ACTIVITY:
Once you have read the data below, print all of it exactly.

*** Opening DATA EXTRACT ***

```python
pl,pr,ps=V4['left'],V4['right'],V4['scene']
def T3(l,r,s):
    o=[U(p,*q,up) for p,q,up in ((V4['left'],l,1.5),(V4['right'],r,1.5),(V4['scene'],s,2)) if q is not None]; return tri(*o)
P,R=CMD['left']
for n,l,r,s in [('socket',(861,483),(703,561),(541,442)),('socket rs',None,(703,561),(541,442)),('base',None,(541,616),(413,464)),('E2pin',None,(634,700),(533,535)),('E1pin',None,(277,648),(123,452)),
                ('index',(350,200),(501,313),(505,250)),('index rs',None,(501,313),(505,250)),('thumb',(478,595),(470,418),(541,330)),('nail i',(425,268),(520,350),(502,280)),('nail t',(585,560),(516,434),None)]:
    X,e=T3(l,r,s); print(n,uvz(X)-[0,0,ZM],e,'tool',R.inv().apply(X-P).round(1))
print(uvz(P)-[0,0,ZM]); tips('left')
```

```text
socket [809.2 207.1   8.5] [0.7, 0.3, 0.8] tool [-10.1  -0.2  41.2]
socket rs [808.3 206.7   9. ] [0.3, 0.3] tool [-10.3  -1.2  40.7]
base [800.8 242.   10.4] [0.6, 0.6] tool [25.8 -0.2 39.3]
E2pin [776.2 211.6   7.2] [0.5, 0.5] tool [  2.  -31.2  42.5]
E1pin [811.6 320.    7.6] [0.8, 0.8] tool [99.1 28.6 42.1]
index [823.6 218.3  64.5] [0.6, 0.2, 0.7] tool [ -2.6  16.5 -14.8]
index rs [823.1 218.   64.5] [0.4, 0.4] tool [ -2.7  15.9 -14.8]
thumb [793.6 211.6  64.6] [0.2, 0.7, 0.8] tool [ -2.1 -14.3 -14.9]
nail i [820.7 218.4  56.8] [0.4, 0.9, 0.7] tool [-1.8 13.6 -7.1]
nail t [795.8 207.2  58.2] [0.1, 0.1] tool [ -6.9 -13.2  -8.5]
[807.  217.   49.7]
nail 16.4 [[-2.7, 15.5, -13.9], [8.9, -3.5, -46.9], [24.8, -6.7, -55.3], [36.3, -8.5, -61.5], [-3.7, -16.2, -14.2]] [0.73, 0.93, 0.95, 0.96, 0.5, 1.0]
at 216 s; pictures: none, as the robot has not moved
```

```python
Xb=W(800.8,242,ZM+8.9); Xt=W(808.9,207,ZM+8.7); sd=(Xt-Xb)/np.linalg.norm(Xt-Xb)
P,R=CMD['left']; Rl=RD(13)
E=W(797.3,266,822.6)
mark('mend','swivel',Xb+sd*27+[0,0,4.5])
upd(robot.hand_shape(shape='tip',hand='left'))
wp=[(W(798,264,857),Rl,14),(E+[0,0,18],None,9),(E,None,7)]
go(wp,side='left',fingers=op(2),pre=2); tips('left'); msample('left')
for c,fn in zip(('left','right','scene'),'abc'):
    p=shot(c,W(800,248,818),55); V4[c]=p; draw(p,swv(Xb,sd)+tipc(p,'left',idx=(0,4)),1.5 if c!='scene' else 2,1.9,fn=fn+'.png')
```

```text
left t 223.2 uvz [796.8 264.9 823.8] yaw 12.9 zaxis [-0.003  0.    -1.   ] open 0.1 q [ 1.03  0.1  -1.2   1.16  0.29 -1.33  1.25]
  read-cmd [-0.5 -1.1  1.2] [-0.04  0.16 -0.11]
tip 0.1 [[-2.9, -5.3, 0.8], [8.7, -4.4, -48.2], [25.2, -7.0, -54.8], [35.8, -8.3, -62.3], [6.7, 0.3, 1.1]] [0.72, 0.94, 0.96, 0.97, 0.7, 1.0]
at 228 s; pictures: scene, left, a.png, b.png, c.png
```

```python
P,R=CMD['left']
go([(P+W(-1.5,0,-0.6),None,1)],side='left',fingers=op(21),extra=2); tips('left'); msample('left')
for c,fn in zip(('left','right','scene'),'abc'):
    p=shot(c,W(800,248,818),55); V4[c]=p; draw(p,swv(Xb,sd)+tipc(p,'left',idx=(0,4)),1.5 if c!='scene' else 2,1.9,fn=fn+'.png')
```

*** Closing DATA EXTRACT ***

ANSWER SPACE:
```python
pl,pr,ps=V4['left'],V4['right'],V4['scene']
def T3(l,r,s):
    o=[U(p,*q,up) for p,q,up in ((V4['left'],l,1.5),(V4['right'],r,1.5),(V4['scene'],s,2)) if q is not None]; return tri(*o)
P,R=CMD['left']
for n,l,r,s in [('socket',(861,483),(703,561),(541,442)),('socket rs',None,(703,561),(541,442)),('base',None,(541,616),(413,464)),('E2pin',None,(634,700),(533,535)),('E1pin',None,(277,648),(123,452)),
                ('index',(350,200),(501,313),(505,250)),('index rs',None,(501,313),(505,250)),('thumb',(478,595),(470,418),(541,330)),('nail i',(425,268),(520,350),(502,280)),('nail t',(585,560),(516,434),None)]:
    X,e=T3(l,r,s); print(n,uvz(X)-[0,0,ZM],e,'tool',R.inv().apply(X-P).round(1))
print(uvz(P)-[0,0,ZM]); tips('left')
```

```text
socket [809.2 207.1   8.5] [0.7, 0.3, 0.8] tool [-10.1  -0.2  41.2]
socket rs [808.3 206.7   9. ] [0.3, 0.3] tool [-10.3  -1.2  40.7]
base [800.8 242.   10.4] [0.6, 0.6] tool [25.8 -0.2 39.3]
E2pin [776.2 211.6   7.2] [0.5, 0.5] tool [  2.  -31.2  42.5]
E1pin [811.6 320.    7.6] [0.8, 0.8] tool [99.1 28.6 42.1]
index [823.6 218.3  64.5] [0.6, 0.2, 0.7] tool [ -2.6  16.5 -14.8]
index rs [823.1 218.   64.5] [0.4, 0.4] tool [ -2.7  15.9 -14.8]
thumb [793.6 211.6  64.6] [0.2, 0.7, 0.8] tool [ -2.1 -14.3 -14.9]
nail i [820.7 218.4  56.8] [0.4, 0.9, 0.7] tool [-1.8 13.6 -7.1]
nail t [795.8 207.2  58.2] [0.1, 0.1] tool [ -6.9 -13.2  -8.5]
[807.  217.   49.7]
nail 16.4 [[-2.7, 15.5, -13.9], [8.9, -3.5, -46.9], [24.8, -6.7, -55.3], [36.3, -8.5, -61.5], [-3.7, -16.2, -14.2]] [0.73, 0.93, 0.95, 0.96, 0.5, 1.0]
at 216 s; pictures: none, as the robot has not moved
```

```python
Xb=W(800.8,242,ZM+8.9); Xt=W(808.9,207,ZM+8.7); sd=(Xt-Xb)/np.linalg.norm(Xt-Xb)
P,R=CMD['left']; Rl=RD(13)
E=W(797.3,266,822.6)
mark('mend','swivel',Xb+sd*27+[0,0,4.5])
upd(robot.hand_shape(shape='tip',hand='left'))
wp=[(W(798,264,857),Rl,14),(E+[0,0,18],None,9),(E,None,7)]
go(wp,side='left',fingers=op(2),pre=2); tips('left'); msample('left')
for c,fn in zip(('left','right','scene'),'abc'):
    p=shot(c,W(800,248,818),55); V4[c]=p; draw(p,swv(Xb,sd)+tipc(p,'left',idx=(0,4)),1.5 if c!='scene' else 2,1.9,fn=fn+'.png')
```

```text
left t 223.2 uvz [796.8 264.9 823.8] yaw 12.9 zaxis [-0.003  0.    -1.   ] open 0.1 q [ 1.03  0.1  -1.2   1.16  0.29 -1.33  1.25]
  read-cmd [-0.5 -1.1  1.2] [-0.04  0.16 -0.11]
tip 0.1 [[-2.9, -5.3, 0.8], [8.7, -4.4, -48.2], [25.2, -7.0, -54.8], [35.8, -8.3, -62.3], [6.7, 0.3, 1.1]] [0.72, 0.94, 0.96, 0.97, 0.7, 1.0]
at 228 s; pictures: scene, left, a.png, b.png, c.png
```

```python
P,R=CMD['left']
go([(P+W(-1.5,0,-0.6),None,1)],side='left',fingers=op(21),extra=2); tips('left'); msample('left')
for c,fn in zip(('left','right','scene'),'abc'):
    p=shot(c,W(800,248,818),55); V4[c]=p; draw(p,swv(Xb,sd)+tipc(p,'left',idx=(0,4)),1.5 if c!='scene' else 2,1.9,fn=fn+'.png')
```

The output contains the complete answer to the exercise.